Handle With Care: The Art & Science of Manually Classifying Data

At Kinzen we are constantly trying to find the right balance between scalable solutions to improve the quality of online information and the necessity for a considered approach to the data that goes into building those solutions. 

Our systems help partners detect disinformation and hate speech by pairing our editorial experts in different regions around the world with our product and engineering team. 

In the middle sits a vital component to ensuring that our data is best-in-class and vetted with consideration and thoroughness: our Human-in-the-Loop (HITL) team. 

We know that the complexity of language, the value of expert knowledge, and the importance of quality data (over quantity of data) are key to building systems that help partners protect their communities. 

That’s why every single piece of data is manually reviewed, and we are constantly considering and reviewing the outputs of our models. 

Kinzen’s Knowledge Graph contains detailed information about the nature, usage, and threat of each term, phrase, or hashtag associated with disinformation campaigns. 

As we continue to learn, we have identified several core principles that guide our work in refining data for our partners. These include the importance of always testing our assumptions, understanding how to navigate the tricky world of multilingual databases, and always being aware of the evolution of language and content.

Test Your Assumptions

Everyone carries their own internalized biases and assumptions about how language is used in digital ecosystems. 

Organizations such as the Algorithmic Justice League have highlighted some of the societal inequities and harms that can occur when biases are embedded in tech. 

At Kinzen, we recognize that our personal and professional experiences shape our instinctive perceptions of a particular term, phrase, or hashtag. To ensure we counter our biases and that we are auditing language from as neutral a perspective as possible we have a core philosophy of testing our assumptions.

In our review process we verify how different platforms, spaces, and content types shape the meaning, either explicitly or implicitly, of content. 

Our data is always seen by multiple pairs of eyes before it is approved, and we have added further checks and balances to our processes, including open review sessions where people from across the company can observe and help improve our work.

Consider the Evolution of Language (From Fringe to Mainstream)

One critical facet of our editorial experts’ data gathering is the ability to intercept emergent disinformation at the earliest point possible. 

First Draft has described the “Trumpet of Amplification”, a useful guide to understanding the increasing oxygen of engagement that disinformation can receive as it spreads across different types of media. 

Our researchers focus on the digital locations most used in the spread of localized, harmful campaigns in individual markets. 

In an increasingly fragmented space of social platforms, where each month there are new trending alternative platforms, the agility of our editorial network in researching the right spaces is a key asset for Kinzen and the ongoing development of our Knowledge Graph.

Another point of consideration when dealing with hate speech and narratives of disinformation targeting groups with protected characteristics is the reclamation of abusive language by those groups.
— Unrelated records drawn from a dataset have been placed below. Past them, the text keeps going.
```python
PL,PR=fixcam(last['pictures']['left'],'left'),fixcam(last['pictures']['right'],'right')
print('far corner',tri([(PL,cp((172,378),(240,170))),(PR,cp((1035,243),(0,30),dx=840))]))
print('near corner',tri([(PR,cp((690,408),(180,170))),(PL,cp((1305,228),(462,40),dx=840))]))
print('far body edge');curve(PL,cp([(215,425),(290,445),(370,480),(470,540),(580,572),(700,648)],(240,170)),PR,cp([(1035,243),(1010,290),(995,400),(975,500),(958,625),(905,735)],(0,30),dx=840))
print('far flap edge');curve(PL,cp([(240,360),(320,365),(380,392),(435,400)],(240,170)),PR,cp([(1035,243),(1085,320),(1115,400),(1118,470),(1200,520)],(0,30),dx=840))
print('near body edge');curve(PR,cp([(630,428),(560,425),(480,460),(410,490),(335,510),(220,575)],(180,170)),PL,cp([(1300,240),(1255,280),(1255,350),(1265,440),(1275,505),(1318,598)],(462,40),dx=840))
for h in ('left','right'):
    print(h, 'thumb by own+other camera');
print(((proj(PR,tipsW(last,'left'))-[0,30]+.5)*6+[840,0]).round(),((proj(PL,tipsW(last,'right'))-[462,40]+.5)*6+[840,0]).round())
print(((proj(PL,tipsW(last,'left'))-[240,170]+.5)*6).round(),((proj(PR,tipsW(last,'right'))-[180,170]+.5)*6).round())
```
In particular, a word like “Queer” has been reclaimed in a positive sense by the LGBTQI* community online and offline in recent years.

Consider the Evolution of Content (From Text to Video/Audio/Live)

Protecting online communities from harm has become an increasingly difficult proposition for platforms as the number of content types have increased, with the challenge of written text an entirely different one to video, live chat, or community-driven audio spaces. 

At Kinzen our experts track the spread and evolution of campaigns of harmful information from text to audio and back again. 

We capture at different points in a campaign’s life cycle the similarities and nuanced differences between how an anti-vaccine phrase like “gene altering vaccines” might appear in a video or audio context, or how it could be represented as a hashtag, or with textual variations.

Conclusion: The Value of Kinzen’s Approach

Purely automated systems of content moderation have been shown to be ineffective solutions to the crisis of information quality online, at least until now. 

The ‘infodemic’ has helped undermine public trust in institutions, increased digital polarization and fostered an environment of hate in many digital spaces. 

It is clear that if we want to substantially change the quality of information we are exposed to online, we need a new approach. 

At Kinzen, we have learned from the mistakes of the past by taking expertly picked, hand-curated data and scaling the value of that information in a responsible and controlled manner. 

We solve difficult problems for partners by using this ground-up approach and HITL team to provide accurate, informed and actionable information, all with the goal of empowering companies to protect their most valuable asset: their community.